Having a C-section increases survival rates for babies in breech.

By Paige Fowler

While only 4 percent of babies are in the breech position—buttocks or feet-first instead of head-down—at term, the decision about whether to deliver these babies vaginally or via planned C-section is a hot-button international topic. In the United States, C-sections are performed for the majority of breech deliveries—and a 2014 study out of ACTA Obstetricia et Gynecologica supports this approach.

Dutch researchers evaluated the outcomes of more than 58,000 women who had term breech deliveries. They found a 10-fold increase in neonatal mortality in breech babies delivered vaginally compared to those delivered by elective C-section. (Researchers found a death rate of 1.6 per 1,000 babies delivered with a planned vaginal breech birth. There were no deaths in the C-section group.)

This isn't the first study to find improved outcomes among breech babies delivered via C-section. In 2000, a study known as the Term Breech Trial (TBT) found significantly fewer newborn deaths among breech babies who were delivered via planned C-section compared to those who were delivered vaginally.

The impact the TBT has had on the delivery of full-term singleton breech babies can't be understated: In the U.S., the C-section rate for breech deliveries increased from about 84 percent before the TBT to nearly 87 percent after its publication.

It also changed how American doctors are trained. Since the TBT, "there's an entire generation of Ob-Gyns who aren't practicing in a day when planned vaginal delivery is an acceptable approach for term breech babies," says Alison G. Cahill, M.D., Chief of the Division of Maternal-Fetal Medicine at the Washington University in St. Louis School of Medicine. "So they haven't been trained how to do them." The American College of Obstetrics and Gynecology's Committee Opinion on Mode of Term Singleton Breech Delivery highlights this reality: "Cesarean delivery will be the preferred mode of delivery for most physicians because of the diminishing expertise in vaginal breech delivery," the statement says.

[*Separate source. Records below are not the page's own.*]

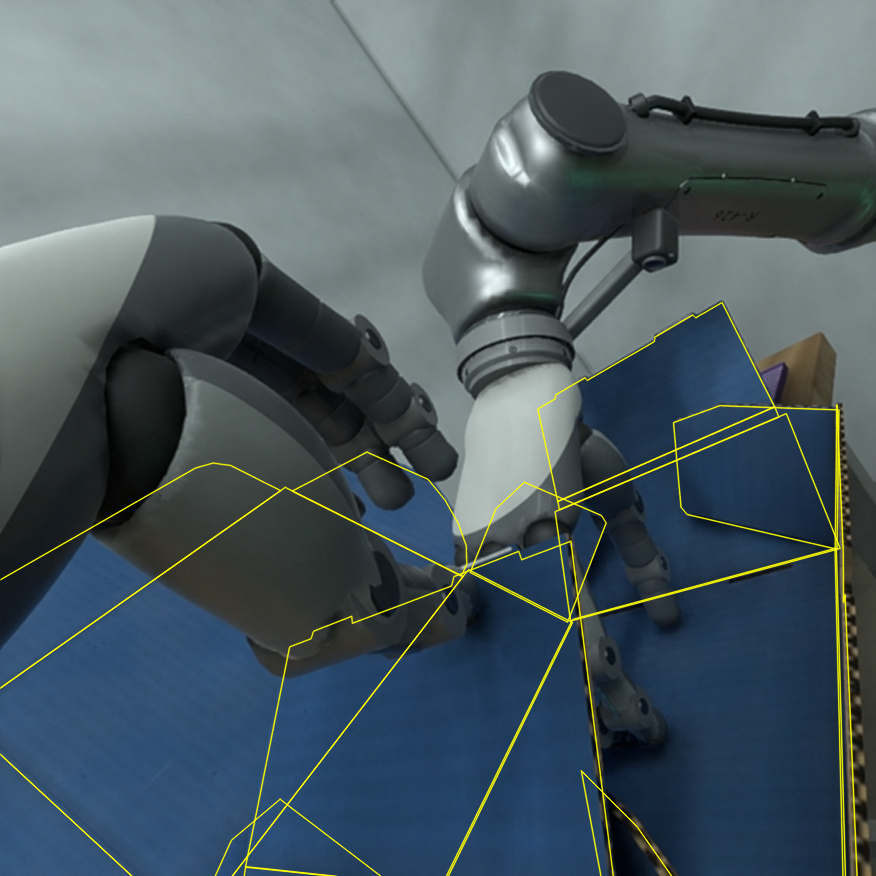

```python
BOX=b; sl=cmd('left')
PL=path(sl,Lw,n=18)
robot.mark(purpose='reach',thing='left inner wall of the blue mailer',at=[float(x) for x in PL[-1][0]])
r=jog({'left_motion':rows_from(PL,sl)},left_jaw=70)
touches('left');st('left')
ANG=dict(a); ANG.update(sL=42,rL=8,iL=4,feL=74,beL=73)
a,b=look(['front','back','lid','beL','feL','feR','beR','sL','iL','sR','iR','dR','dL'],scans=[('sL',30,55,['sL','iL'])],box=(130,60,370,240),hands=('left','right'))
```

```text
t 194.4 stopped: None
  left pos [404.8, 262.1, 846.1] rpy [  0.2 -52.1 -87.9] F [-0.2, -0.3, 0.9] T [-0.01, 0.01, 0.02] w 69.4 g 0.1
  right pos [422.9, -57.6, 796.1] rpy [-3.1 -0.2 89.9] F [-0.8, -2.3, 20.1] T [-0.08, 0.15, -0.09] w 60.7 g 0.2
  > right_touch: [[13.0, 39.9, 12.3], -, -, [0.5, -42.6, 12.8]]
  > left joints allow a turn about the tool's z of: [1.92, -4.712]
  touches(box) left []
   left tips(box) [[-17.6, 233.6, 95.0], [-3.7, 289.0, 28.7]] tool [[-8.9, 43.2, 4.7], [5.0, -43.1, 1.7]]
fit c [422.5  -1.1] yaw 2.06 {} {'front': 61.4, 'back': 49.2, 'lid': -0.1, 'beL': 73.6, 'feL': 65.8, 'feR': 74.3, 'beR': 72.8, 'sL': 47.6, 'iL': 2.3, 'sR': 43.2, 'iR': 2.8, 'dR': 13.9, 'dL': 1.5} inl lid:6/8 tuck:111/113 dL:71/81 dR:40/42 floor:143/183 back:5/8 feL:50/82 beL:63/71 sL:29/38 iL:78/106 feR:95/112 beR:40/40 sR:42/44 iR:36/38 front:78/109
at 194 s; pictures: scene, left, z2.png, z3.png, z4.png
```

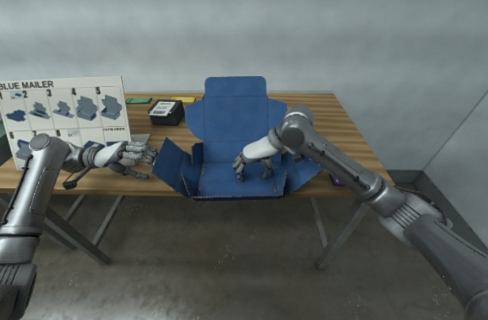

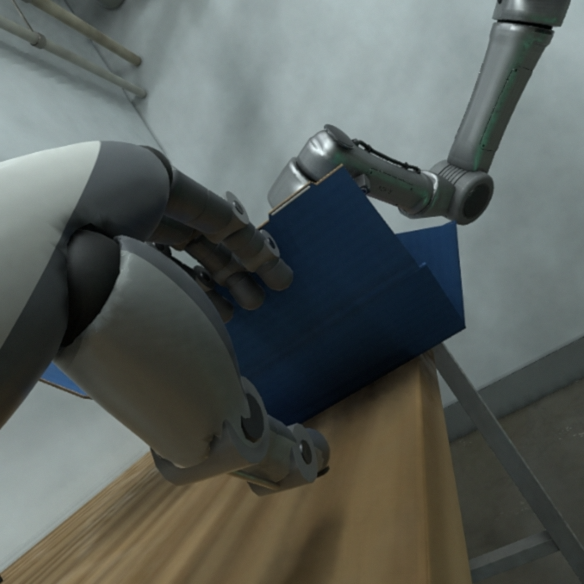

While the TBT had a significant influence on breech deliveries in the U.S. and many other countries, it didn't affect the standard of care as drastically in the Netherlands. (Read more about the TBT here: Turn, Baby, Turn.) This enabled researchers to collect substantial data on both vaginal and C-section outcomes for term breech deliveries for the new study.

"This new study provides further evidence that C-sections for breech babies have better outcomes than planned vaginal deliveries," says Dr. Cahill.

Of course, C-sections aren't without substantial risks, too. If you're at term, and your baby is breech, discuss these options with your doctor to determine the best approach for you and your baby:

  1. An external cephalic version. This procedure involves lifting and turning your baby from the outside. It's only tried if you're at least 36 weeks pregnant—if it's performed before then, the baby could change position again or need to be delivered too early. Although unlikely, the procedure can stimulate labor.

  2. Waiting it out. "If you don't attempt a version, there's a small chance your baby might flip itself to the head-down position by the time you're in labor," Dr. Cahill says.

  3. Scheduling a C-section. The TBT suggests performing a C-section at 39 weeks if your baby is in the breech position, says Dr. Cahill. (In general, C-sections that are unplanned or performed after you're already in labor have more risks than scheduled C-sections, she explains.)